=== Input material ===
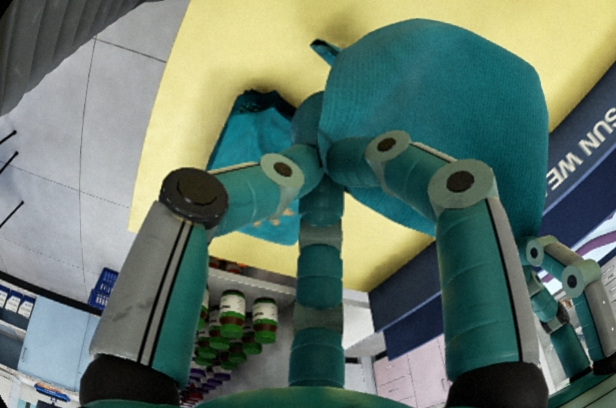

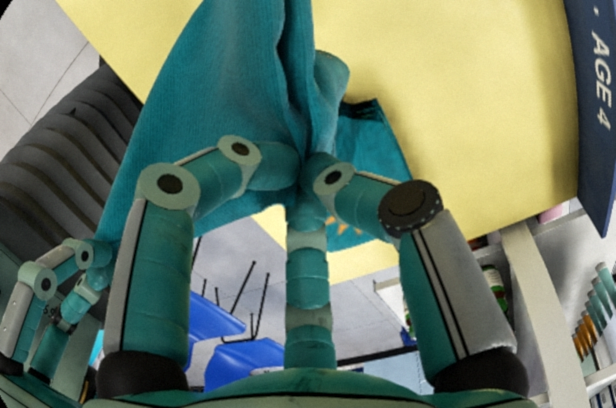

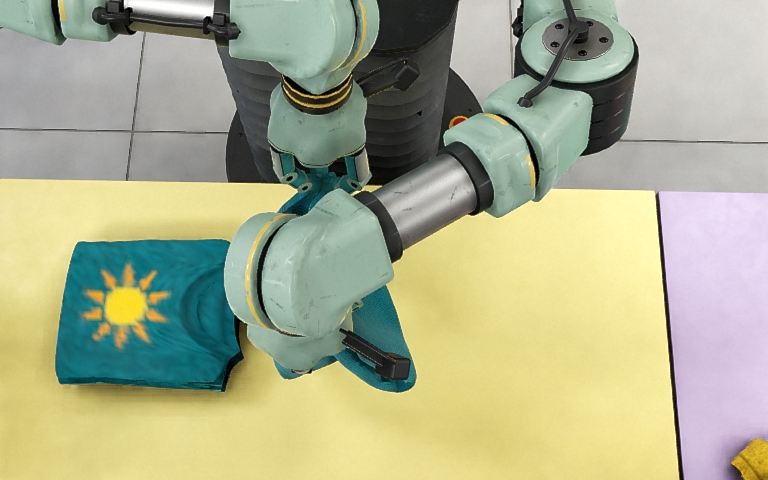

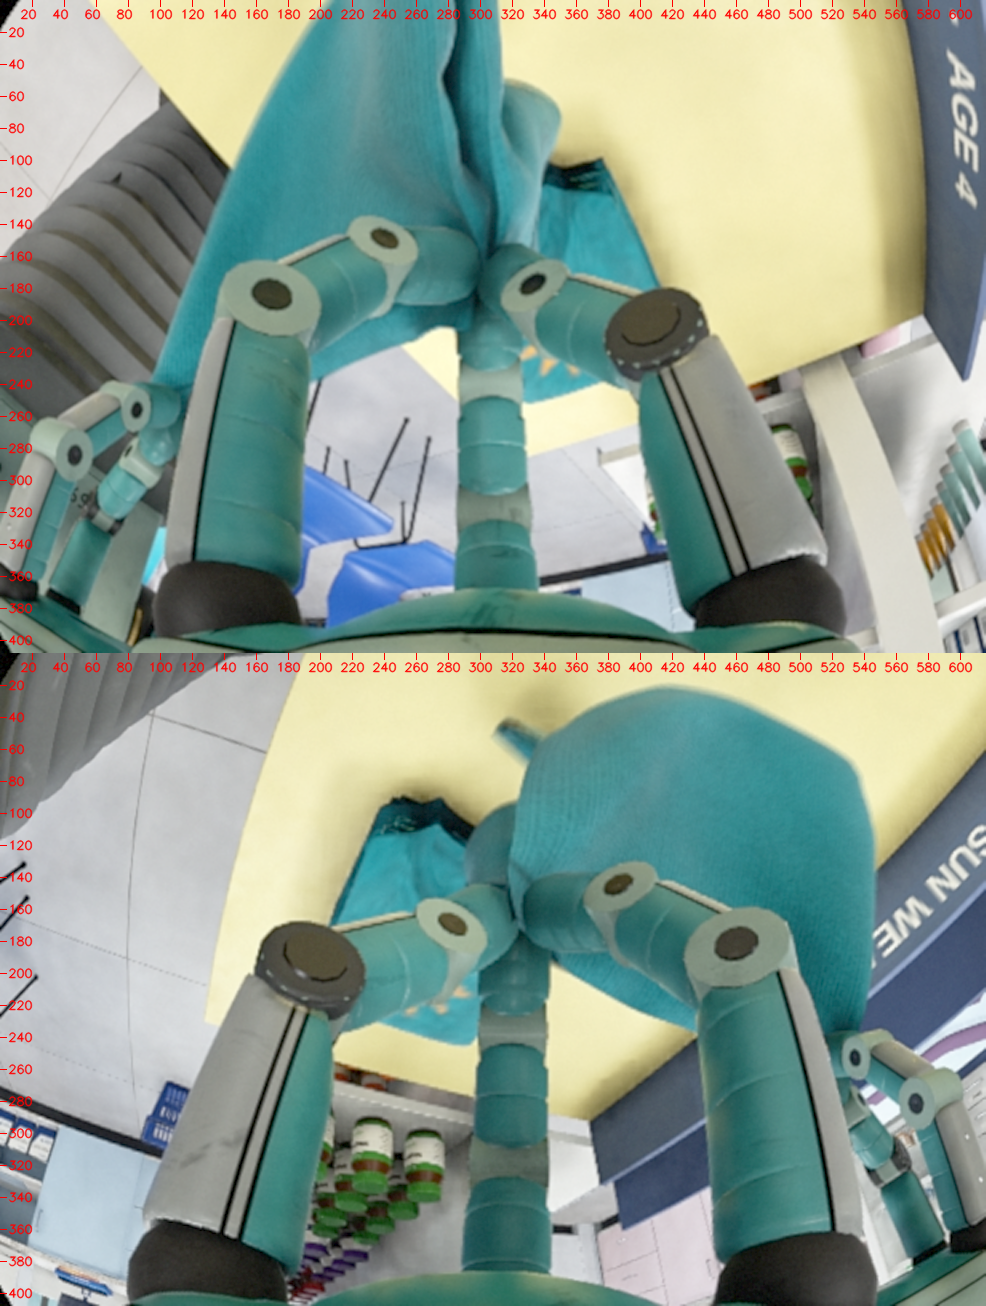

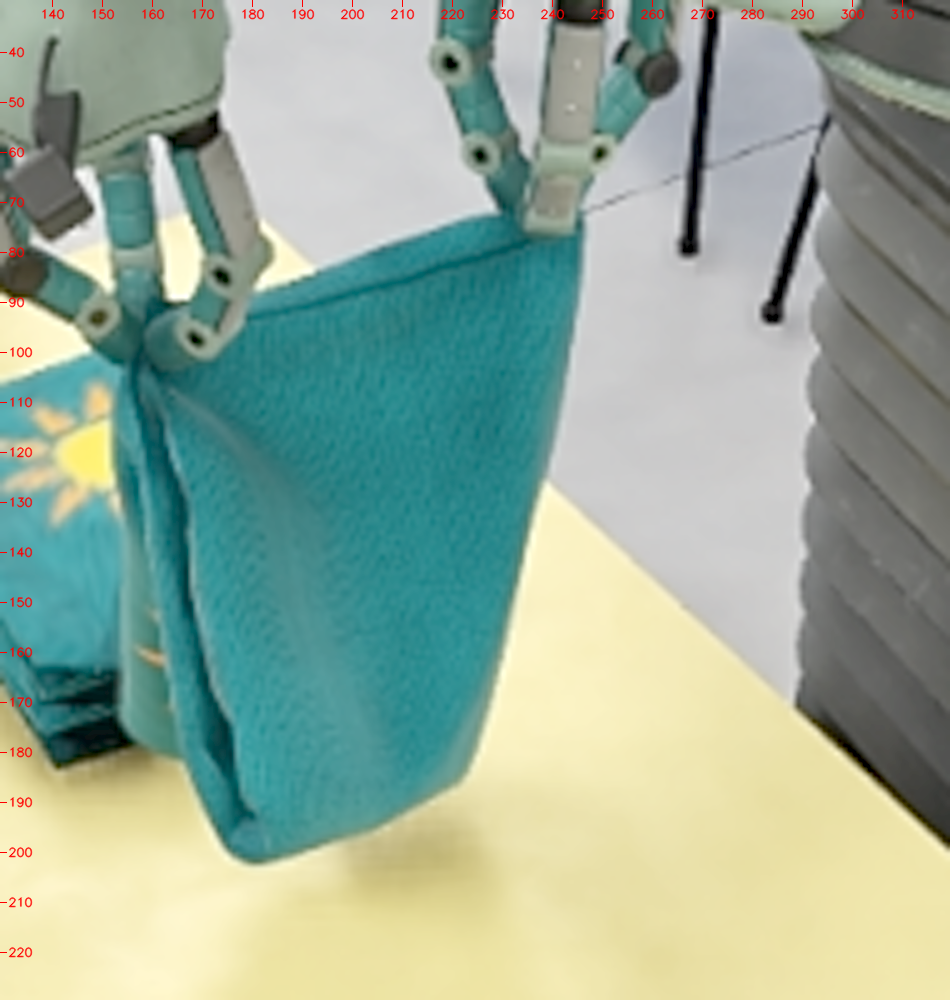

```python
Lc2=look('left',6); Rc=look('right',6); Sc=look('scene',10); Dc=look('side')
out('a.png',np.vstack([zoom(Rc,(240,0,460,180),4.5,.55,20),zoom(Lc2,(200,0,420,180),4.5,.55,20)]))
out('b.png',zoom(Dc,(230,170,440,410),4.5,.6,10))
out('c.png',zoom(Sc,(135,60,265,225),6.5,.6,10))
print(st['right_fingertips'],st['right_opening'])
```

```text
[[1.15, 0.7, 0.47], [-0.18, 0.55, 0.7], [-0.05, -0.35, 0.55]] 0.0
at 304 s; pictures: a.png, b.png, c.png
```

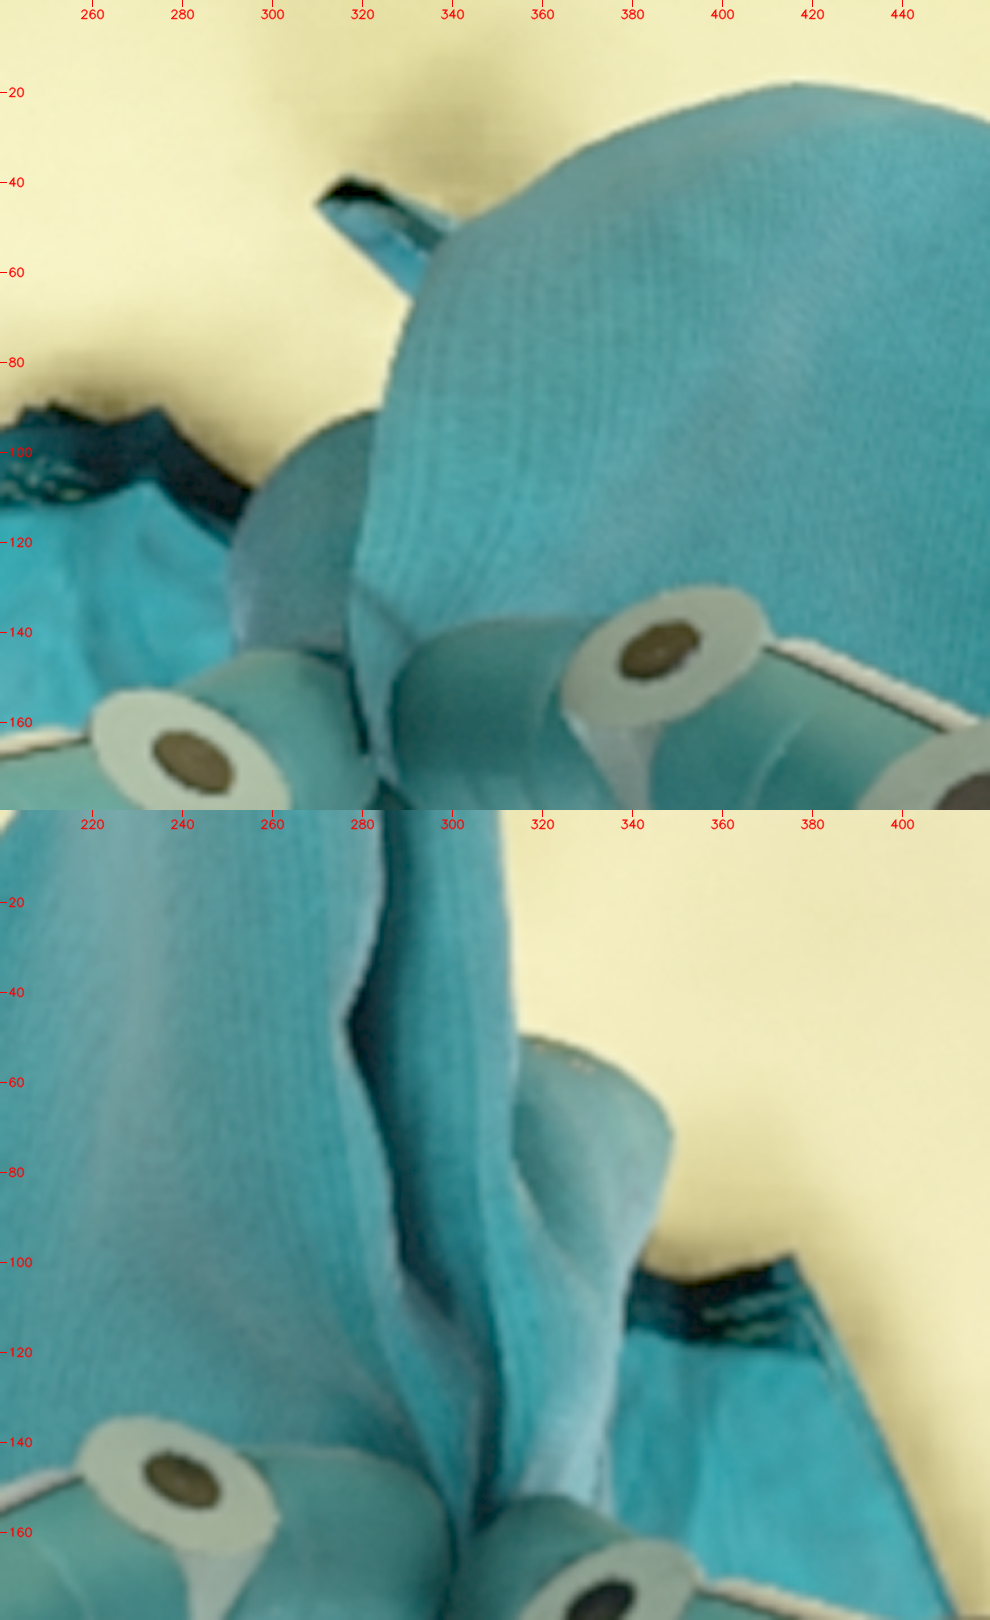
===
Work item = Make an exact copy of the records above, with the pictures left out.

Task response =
```python
Lc2=look('left',6); Rc=look('right',6); Sc=look('scene',10); Dc=look('side')
out('a.png',np.vstack([zoom(Rc,(240,0,460,180),4.5,.55,20),zoom(Lc2,(200,0,420,180),4.5,.55,20)]))
out('b.png',zoom(Dc,(230,170,440,410),4.5,.6,10))
out('c.png',zoom(Sc,(135,60,265,225),6.5,.6,10))
print(st['right_fingertips'],st['right_opening'])
```

```text
[[1.15, 0.7, 0.47], [-0.18, 0.55, 0.7], [-0.05, -0.35, 0.55]] 0.0
at 304 s; pictures: a.png, b.png, c.png
```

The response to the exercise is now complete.